Voltea is a water technology company based in Dallas, Texas.

== Overview ==
The company developed Capacitive DeIonization (CapDI), a desalination method that removes dissolved salts from brackish water. In 2016, the company opened an automated robotic production facility in Texas.

== Capacitive deionization (CapDI) ==
Capacitive deionization (CapDI) is an electrical process that combines oppositely charged electrodes with anionic and cationic selective membranes. When salt water flows into the cell between an electric field, the ions move through the selective membranes to the oppositely charged electrodes and desalinated water leaves the cell.

When the surface of both electrodes is covered with ions, the electrodes are cleaned by reversing the electrode polarity. The ions are pushed from the electrodes and are trapped between the membranes. The concentrated brine that forms between both membranes can then be removed from the cell. When the polarity of the electrodes is reset to normal, the cell is ready for use again.

In 2017, the company launched a point-of-use (PoU) device named DiUse. The device is self cleaning and delivers no-salt water softening and low cost brackish water desalination. The device is internet enabled and can be remotely monitored and controlled.
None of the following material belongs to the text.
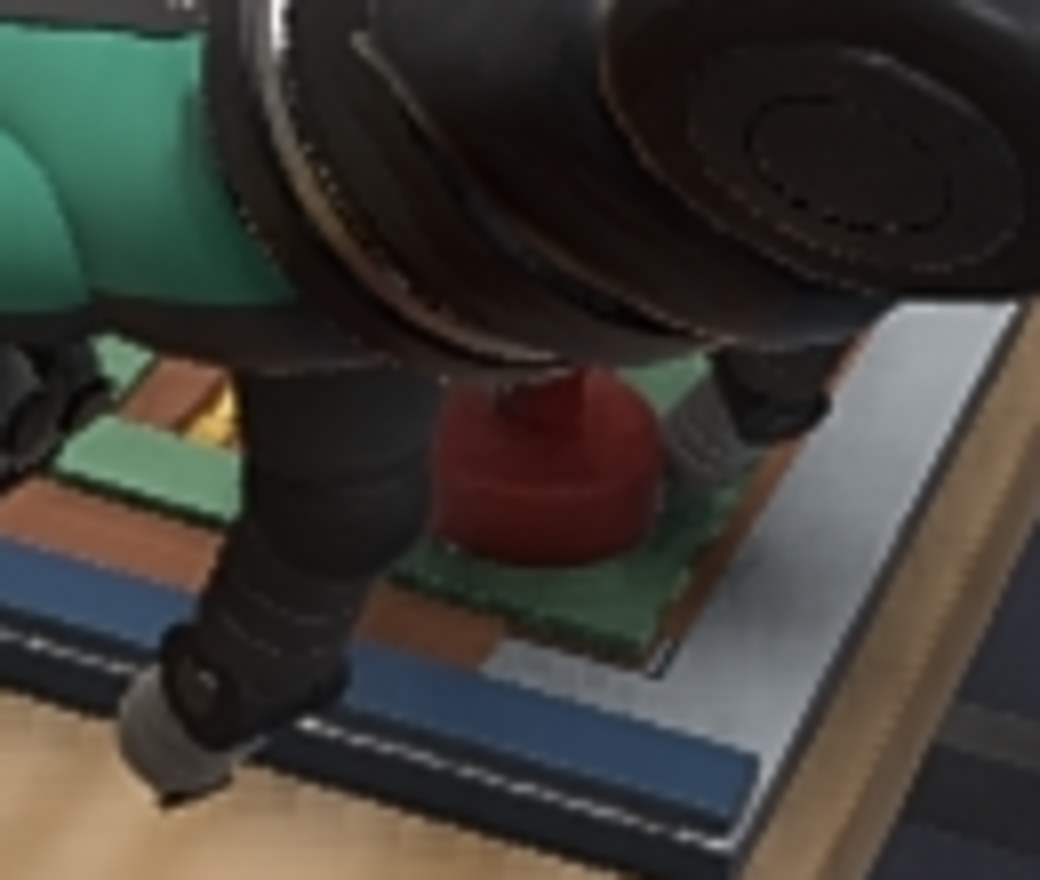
In 2018, Voltea launched a point-of-entry (PoE) device named DiEntry for whole-home water treatment.

== Partners ==
The company collaborated with Liquid Purification Engineers International (LPE) to enter the desalination markets of Thailand and Asia.

== Funding ==
The company backed €6 million from Anterra Capital, Rabobank, ETF and Unilever. The company raised another €10 million in 2017.

== Achievements ==
For the year 2018, the company was nominated for ‘2018 Global Water Awards’.